Daniel Jonas, left, who runs an Israeli Orthodox LGBTQ group for teens, met recently with Ottawa mayor Jim Watson, right

One week before the local Ottawa Pride Festival, Mayor Jim Watson welcomed a guest from Israel for a discussion of LGBTQ issues.

Daniel Jonas – a leading Israeli gay rights activist and chairperson of the religious LGBTQ organization, Havruta – was in Ottawa following a visit to Montreal, where he met with the Israeli consul-general and a number of invited guests, including clergy members from numerous religions.

Jonas found that Ottawa’s mayor was very interested in learning about LGBTQ rights in Israel and in particular about how Orthodox people in Jerusalem deal with gay members of their community.

Havruta was established 10 years ago in Jerusalem “as a discreet support group for gay men with religious backgrounds facing the same difficulties with families and communities,” said Jonas. The group has grown, with chapters now established in Tel Aviv and Be’er Sheva.

“Today, we do two things, parallel and integrated,” he said. “We are building a community, which allows people to feel at home, to meet with others that have similar stories and difficulties, and to feel like they are not alone. On the other hand, we try to promote and change the way in which the Orthodox community in Israel sees us by meeting with MKs and rabbis, doing open houses around Israel – even holding events in very conservative, right-wing settlements.”
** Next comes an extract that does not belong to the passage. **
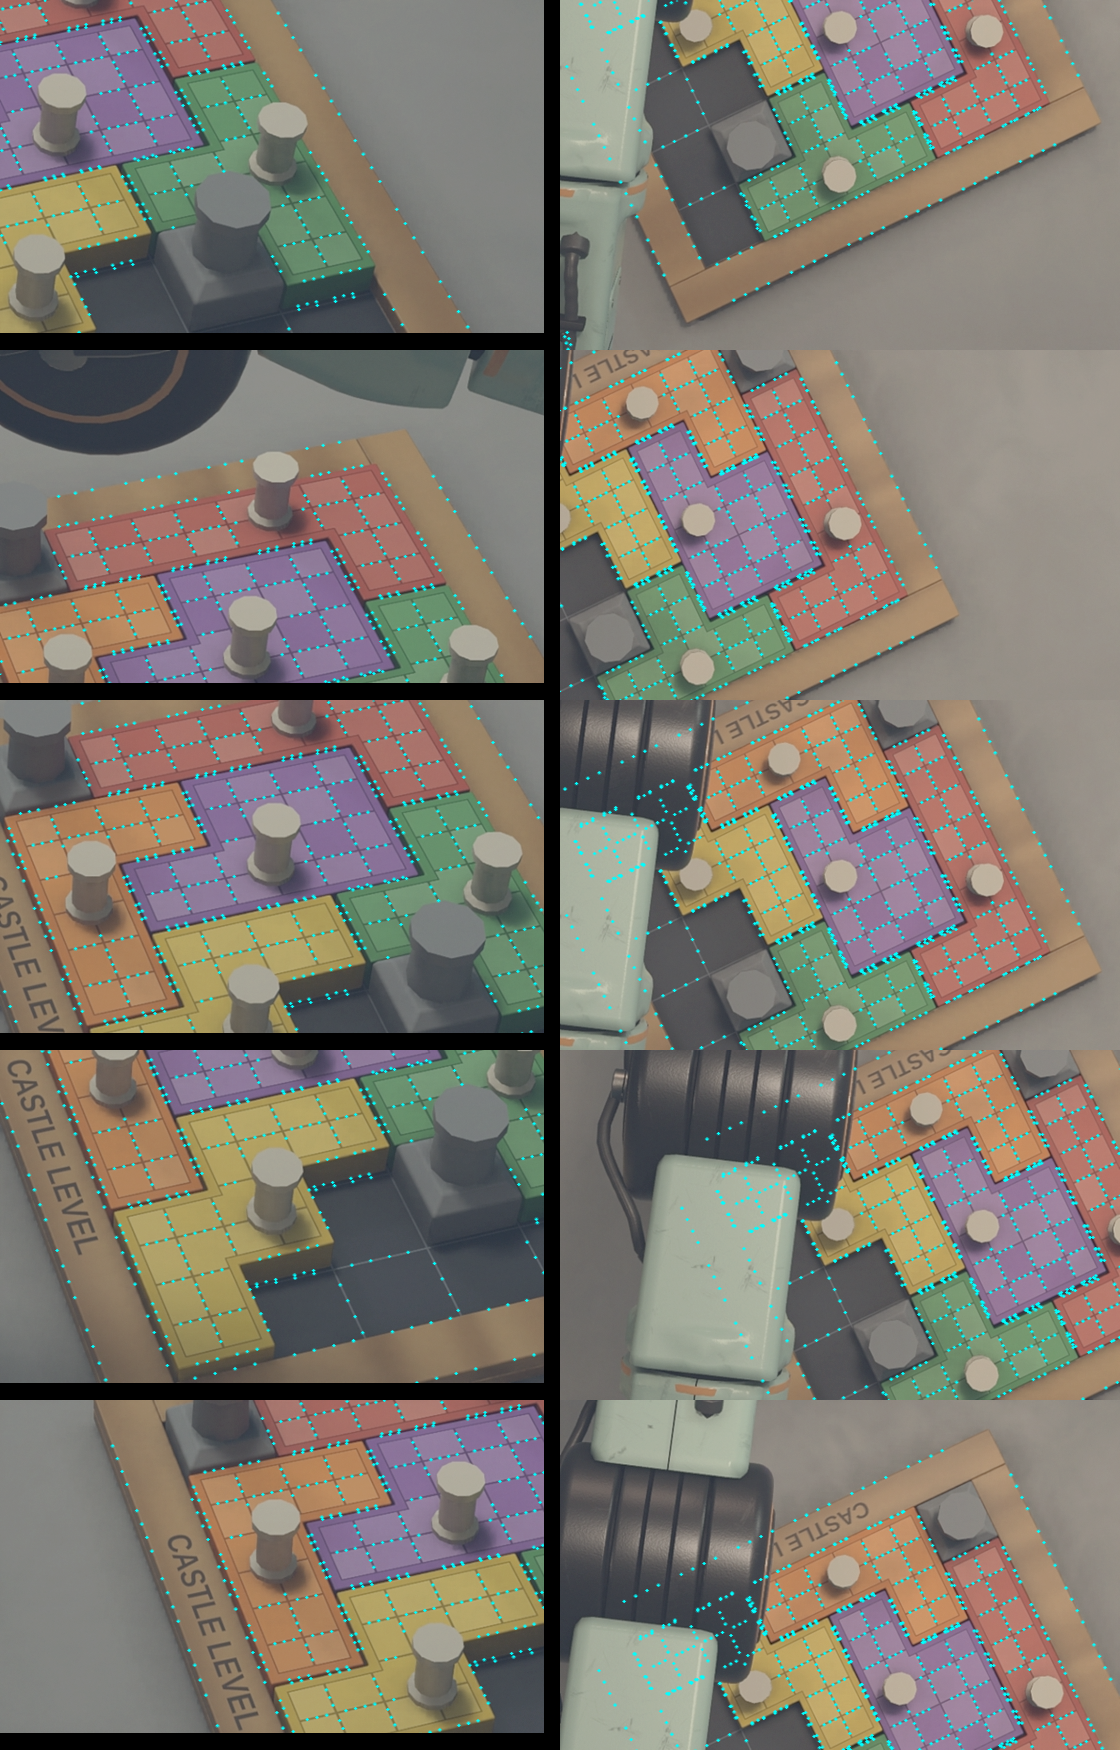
The organization counters negative comments with positive campaigns to educate the public, including pamphlets placed in synagogues at Yom Kippur, brochures with names and faces of gay
Israelis telling stories about themselves and positive comments from rabbis and other well known people.


“We are not operating alone,” said Jonas. “There is an organization of Orthodox lesbians, Bat Kol, which was established even before Havruta. There is a new initiative for Orthodox trans people and we are all together a big community in Israel and are working more and more closely. We are in the process of perhaps becoming one big organization.”

Havruta has been invited to speak to various Knesset committees, including the committee for gender equality, and is watching very carefully for the High Court’s upcoming decision about the surrogacy laws in Israel.

All of Havruta’s funding comes from private individuals and grants from interested organizations and foundations.

While in Ottawa, Jonas also met informally with members of the Ottawa LGBTQ Jewish community, Capital Pride board members, parliamentarians and staffers, as well as staff members from the Centre for Israel and Jewish Affairs and the Israeli embassy, for an open discussion.